Gordon Wylde

Personal information
- Full name: Gordon Wylde
- Date of birth: 12 November 1964 (age 61)
- Place of birth: Glasgow, Scotland
- Position: Midfielder

Team information
- Current team: Broomhill (assistant manager)

Youth career
- Drumchapel Amateurs

Senior career*
- Years: Team / Apps / (Gls)
- 1983–1988: East Stirlingshire / 124 / (5)
- 1988–1991: Kilmarnock / 59 / (1)
- 1991: Queen of the South / 6 / (0)
- 1991–1995: Clyde / 69 / (1)
- Total:  / 258 / (7)

Managerial career
- 2006–2008: East Stirlingshire
- 2023-2024: Camelon Juniors

= Gordon Wylde =

Scottish footballer and manager

Gordon Wylde (born 12 November 1964) is a Scottish former association football player and manager. He is currently the assistant manager of Broomhill in the Lowland League.
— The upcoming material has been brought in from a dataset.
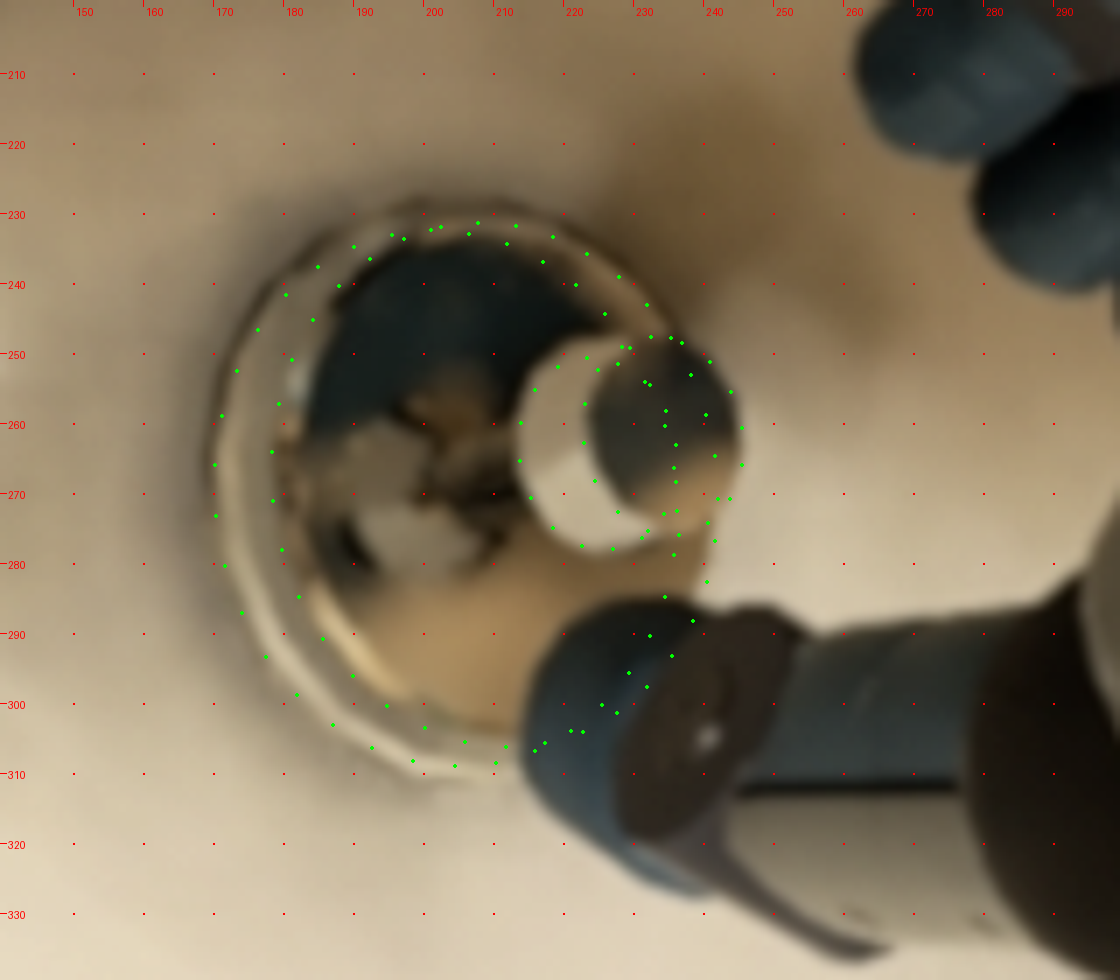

He played for East Stirlingshire, Kilmarnock, Queen of the South and Clyde, and managed East Stirlingshire from 2006 to 2008.

==Playing career==
Wylde began his senior career at the Shire, before joining Kilmarnock in 1988. He then had a brief spell at Queen of the South, before joining Clyde.

==Managerial career==
Wylde was appointed assistant coach to the reserve team during his time at Broadwood Stadium, and was promoted to assistant manager of the first team when Gardner Spiers was appointed manager. He left the club after Spiers was sacked.

He was assistant manager at East Stirlingshire to Dennis Newell from March 2004 to December 2005. When Newall was sacked, Wylde became his replacement in early 2006. The Shire saw considerable improvement under Wylde's tenure, even though he failed to prevent them finishing bottom of the Scottish Third Division. However season 2007–08 saw the club exceed expectations. He won the division's Manager of the Month award in August 2007.

Wylde led the club to the Scottish Cup third round, where they faced Scottish Premier League title challengers Rangers at Ibrox Stadium. The Shire lost 6–0. He resigned from his position at East Stirlingshire after a run of poor results on 28 February 2008. His reason for resigning was health issues due to the stress of attempting to keep the club from finishing bottom of the Third Division for a fifth season in succession. This would have potentially resulted in the club losing their league status, and he cited the unrealistic expectations of the fans having a bearing on his decision.

Wylde returned to Clyde in January 2010, as under-19 coach, and was promoted to assistant head coach in April 2010.

==Personal life==
Wylde's son, Gregg, played for Rangers.